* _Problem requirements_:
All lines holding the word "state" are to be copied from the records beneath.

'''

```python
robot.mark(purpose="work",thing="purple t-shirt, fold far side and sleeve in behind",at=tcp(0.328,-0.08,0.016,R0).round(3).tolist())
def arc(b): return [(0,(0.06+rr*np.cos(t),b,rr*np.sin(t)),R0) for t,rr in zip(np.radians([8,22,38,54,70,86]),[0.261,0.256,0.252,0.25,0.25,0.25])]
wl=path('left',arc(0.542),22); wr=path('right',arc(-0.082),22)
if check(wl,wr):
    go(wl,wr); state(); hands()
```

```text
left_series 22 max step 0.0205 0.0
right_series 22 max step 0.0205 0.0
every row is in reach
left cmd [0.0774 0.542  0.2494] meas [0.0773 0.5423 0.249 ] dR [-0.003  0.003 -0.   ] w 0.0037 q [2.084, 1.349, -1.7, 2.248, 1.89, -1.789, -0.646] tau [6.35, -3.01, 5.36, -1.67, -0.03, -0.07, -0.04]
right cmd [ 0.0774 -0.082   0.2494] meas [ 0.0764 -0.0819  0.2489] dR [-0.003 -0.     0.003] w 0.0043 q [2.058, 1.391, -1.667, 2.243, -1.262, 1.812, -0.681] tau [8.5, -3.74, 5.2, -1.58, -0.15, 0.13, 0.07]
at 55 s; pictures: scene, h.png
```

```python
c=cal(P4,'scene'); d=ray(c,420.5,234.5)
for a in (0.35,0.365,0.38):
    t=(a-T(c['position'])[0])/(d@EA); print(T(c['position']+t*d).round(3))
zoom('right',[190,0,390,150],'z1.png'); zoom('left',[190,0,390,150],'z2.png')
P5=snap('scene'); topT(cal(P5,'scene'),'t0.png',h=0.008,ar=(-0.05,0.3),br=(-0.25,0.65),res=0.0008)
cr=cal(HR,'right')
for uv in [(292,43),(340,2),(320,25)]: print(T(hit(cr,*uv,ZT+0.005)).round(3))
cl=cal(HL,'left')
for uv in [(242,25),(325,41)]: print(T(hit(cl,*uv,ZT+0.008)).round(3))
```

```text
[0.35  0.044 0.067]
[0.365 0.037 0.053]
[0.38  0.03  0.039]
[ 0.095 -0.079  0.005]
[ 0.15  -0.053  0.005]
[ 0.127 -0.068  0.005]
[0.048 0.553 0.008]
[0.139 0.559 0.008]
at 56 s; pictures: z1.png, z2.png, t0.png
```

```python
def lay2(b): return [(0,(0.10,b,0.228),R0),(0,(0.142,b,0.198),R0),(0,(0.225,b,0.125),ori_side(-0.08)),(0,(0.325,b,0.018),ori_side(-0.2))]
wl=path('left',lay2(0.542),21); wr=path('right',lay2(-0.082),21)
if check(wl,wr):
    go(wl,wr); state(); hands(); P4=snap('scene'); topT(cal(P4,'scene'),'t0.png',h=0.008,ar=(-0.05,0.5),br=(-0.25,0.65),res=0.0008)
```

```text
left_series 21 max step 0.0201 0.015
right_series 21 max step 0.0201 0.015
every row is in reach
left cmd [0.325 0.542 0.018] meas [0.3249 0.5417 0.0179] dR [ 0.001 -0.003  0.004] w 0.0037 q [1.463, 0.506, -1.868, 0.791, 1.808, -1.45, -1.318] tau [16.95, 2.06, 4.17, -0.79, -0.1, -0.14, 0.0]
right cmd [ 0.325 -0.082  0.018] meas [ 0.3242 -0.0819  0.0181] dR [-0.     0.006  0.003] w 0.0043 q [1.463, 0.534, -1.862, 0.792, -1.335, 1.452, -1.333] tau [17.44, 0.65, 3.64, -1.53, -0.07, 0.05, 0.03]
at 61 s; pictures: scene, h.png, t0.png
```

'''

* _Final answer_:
    go(wl,wr); state(); hands()
    go(wl,wr); state(); hands(); P4=snap('scene'); topT(cal(P4,'scene'),'t0.png',h=0.008,ar=(-0.05,0.5),br=(-0.25,0.65),res=0.0008)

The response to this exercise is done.